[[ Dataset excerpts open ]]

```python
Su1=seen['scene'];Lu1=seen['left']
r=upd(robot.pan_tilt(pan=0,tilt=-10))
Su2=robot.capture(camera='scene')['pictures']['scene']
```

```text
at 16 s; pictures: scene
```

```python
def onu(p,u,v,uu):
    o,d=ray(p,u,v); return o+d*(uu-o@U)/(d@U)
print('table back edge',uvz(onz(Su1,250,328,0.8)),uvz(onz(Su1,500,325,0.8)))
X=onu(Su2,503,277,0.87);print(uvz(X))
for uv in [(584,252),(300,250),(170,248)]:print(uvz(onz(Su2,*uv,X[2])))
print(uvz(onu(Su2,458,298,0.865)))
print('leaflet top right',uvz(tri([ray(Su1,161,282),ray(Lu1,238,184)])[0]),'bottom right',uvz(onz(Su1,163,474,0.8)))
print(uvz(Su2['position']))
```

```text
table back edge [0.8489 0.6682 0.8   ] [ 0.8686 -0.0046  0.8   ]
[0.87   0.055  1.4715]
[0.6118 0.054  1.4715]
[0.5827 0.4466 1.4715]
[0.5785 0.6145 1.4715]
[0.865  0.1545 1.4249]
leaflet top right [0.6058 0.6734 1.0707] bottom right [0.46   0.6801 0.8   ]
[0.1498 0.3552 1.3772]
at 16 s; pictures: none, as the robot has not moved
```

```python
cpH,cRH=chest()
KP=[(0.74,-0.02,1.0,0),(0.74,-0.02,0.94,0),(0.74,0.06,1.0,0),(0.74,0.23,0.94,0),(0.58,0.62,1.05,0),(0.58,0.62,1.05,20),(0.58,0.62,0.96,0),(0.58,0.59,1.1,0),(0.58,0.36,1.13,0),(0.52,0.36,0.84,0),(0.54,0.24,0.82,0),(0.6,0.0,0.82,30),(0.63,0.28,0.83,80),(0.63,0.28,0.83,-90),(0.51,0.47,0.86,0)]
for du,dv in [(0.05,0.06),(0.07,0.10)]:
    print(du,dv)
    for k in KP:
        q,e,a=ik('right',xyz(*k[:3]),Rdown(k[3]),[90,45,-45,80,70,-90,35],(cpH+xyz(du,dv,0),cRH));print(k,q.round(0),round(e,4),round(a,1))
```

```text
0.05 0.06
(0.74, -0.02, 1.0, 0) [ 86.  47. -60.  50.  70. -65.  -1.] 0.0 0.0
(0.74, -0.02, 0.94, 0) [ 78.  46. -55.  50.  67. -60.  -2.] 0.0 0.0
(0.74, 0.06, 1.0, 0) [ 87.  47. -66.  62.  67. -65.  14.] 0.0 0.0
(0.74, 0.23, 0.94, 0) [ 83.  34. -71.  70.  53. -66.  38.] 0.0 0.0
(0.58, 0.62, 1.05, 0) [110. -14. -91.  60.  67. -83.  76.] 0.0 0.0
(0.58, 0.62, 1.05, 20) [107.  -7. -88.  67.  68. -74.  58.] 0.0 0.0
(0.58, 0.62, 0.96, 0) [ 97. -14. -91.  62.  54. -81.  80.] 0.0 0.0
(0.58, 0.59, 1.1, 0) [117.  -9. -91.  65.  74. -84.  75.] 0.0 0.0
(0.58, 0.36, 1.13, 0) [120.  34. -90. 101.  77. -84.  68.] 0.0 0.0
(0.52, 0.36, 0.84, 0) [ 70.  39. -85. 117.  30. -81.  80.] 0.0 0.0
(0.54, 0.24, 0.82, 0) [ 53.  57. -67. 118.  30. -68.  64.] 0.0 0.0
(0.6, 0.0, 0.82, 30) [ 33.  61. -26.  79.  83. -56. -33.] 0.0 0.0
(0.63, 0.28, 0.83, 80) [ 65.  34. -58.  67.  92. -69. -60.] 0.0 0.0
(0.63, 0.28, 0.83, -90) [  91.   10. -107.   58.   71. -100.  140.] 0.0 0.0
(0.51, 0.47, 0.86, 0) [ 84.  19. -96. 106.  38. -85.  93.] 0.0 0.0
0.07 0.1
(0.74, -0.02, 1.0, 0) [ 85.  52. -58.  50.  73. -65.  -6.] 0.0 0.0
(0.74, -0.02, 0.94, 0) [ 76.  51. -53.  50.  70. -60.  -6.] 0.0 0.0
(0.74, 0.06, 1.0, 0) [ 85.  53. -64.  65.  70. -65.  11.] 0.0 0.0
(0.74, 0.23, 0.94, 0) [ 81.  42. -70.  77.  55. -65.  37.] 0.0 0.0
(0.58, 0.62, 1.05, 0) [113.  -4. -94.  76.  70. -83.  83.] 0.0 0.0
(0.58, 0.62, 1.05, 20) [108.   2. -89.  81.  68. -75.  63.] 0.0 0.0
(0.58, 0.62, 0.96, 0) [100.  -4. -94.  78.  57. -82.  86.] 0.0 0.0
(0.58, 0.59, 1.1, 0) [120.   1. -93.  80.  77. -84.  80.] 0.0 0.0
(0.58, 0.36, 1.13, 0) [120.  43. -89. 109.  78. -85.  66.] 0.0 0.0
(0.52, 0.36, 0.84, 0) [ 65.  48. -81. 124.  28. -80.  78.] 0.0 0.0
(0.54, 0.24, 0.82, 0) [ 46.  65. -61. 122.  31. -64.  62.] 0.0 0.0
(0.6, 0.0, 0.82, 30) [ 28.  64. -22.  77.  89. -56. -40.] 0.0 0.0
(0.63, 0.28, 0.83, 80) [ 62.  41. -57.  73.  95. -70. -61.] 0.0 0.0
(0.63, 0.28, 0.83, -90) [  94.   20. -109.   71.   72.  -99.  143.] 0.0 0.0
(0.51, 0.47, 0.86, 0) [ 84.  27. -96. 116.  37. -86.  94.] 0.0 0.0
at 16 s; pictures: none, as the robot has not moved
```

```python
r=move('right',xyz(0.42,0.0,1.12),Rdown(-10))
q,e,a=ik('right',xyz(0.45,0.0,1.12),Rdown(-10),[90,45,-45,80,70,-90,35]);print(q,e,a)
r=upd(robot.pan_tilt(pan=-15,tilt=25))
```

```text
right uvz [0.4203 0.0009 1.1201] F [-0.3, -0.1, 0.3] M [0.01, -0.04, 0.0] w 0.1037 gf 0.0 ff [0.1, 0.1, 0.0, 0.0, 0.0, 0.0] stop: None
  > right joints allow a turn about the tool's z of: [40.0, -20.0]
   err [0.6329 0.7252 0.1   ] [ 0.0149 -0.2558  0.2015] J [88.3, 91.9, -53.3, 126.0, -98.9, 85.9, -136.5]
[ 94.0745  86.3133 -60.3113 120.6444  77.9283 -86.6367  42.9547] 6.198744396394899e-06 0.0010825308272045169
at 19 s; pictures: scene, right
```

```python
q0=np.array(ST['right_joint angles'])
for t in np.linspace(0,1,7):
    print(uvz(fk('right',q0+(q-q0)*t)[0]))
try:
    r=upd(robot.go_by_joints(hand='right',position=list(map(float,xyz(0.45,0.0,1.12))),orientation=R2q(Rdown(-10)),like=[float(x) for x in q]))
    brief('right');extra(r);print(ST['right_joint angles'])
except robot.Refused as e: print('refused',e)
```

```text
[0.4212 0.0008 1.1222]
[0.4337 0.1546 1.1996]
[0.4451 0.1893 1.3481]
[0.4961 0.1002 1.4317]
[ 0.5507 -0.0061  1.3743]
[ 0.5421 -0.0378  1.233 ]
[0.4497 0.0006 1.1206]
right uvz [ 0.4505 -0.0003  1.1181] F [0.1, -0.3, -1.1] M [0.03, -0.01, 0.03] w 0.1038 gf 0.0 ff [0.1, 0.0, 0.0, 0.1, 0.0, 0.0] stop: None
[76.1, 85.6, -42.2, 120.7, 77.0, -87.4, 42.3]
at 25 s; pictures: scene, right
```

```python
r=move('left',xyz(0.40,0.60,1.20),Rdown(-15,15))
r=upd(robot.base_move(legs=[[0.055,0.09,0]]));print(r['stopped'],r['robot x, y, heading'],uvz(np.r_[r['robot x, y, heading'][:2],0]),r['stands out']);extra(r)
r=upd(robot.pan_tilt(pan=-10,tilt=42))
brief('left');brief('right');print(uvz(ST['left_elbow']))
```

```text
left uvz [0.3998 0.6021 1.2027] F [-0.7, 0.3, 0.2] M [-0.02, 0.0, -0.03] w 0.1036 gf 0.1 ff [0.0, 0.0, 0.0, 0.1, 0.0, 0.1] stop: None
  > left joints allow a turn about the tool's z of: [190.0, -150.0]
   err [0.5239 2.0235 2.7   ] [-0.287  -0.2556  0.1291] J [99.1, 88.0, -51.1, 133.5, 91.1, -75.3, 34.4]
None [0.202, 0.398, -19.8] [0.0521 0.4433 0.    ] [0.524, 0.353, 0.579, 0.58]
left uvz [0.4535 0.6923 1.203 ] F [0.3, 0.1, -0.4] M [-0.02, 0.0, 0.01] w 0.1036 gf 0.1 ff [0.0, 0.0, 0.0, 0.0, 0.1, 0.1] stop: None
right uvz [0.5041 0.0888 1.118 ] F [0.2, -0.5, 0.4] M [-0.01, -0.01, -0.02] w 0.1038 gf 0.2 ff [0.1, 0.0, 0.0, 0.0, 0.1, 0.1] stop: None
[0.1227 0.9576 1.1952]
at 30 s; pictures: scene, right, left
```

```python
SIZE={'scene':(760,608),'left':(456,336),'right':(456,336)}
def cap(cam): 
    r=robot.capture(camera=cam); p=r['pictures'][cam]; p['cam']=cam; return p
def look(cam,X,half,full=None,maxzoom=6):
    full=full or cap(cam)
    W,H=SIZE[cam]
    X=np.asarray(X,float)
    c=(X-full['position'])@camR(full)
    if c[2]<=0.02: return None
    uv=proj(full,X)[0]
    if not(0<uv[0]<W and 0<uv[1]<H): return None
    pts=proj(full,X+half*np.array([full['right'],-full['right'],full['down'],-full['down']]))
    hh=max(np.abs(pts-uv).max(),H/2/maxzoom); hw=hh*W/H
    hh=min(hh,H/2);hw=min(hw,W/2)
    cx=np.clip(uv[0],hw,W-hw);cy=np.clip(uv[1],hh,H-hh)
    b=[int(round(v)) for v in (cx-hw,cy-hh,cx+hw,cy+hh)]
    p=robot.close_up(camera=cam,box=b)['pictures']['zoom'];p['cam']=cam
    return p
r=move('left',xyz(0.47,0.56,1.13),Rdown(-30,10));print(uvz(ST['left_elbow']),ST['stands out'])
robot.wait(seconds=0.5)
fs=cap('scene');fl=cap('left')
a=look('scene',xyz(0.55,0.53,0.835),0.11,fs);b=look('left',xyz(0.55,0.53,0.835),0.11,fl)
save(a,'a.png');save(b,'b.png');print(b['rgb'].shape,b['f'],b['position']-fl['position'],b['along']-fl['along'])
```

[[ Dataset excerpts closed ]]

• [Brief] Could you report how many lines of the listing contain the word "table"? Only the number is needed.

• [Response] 2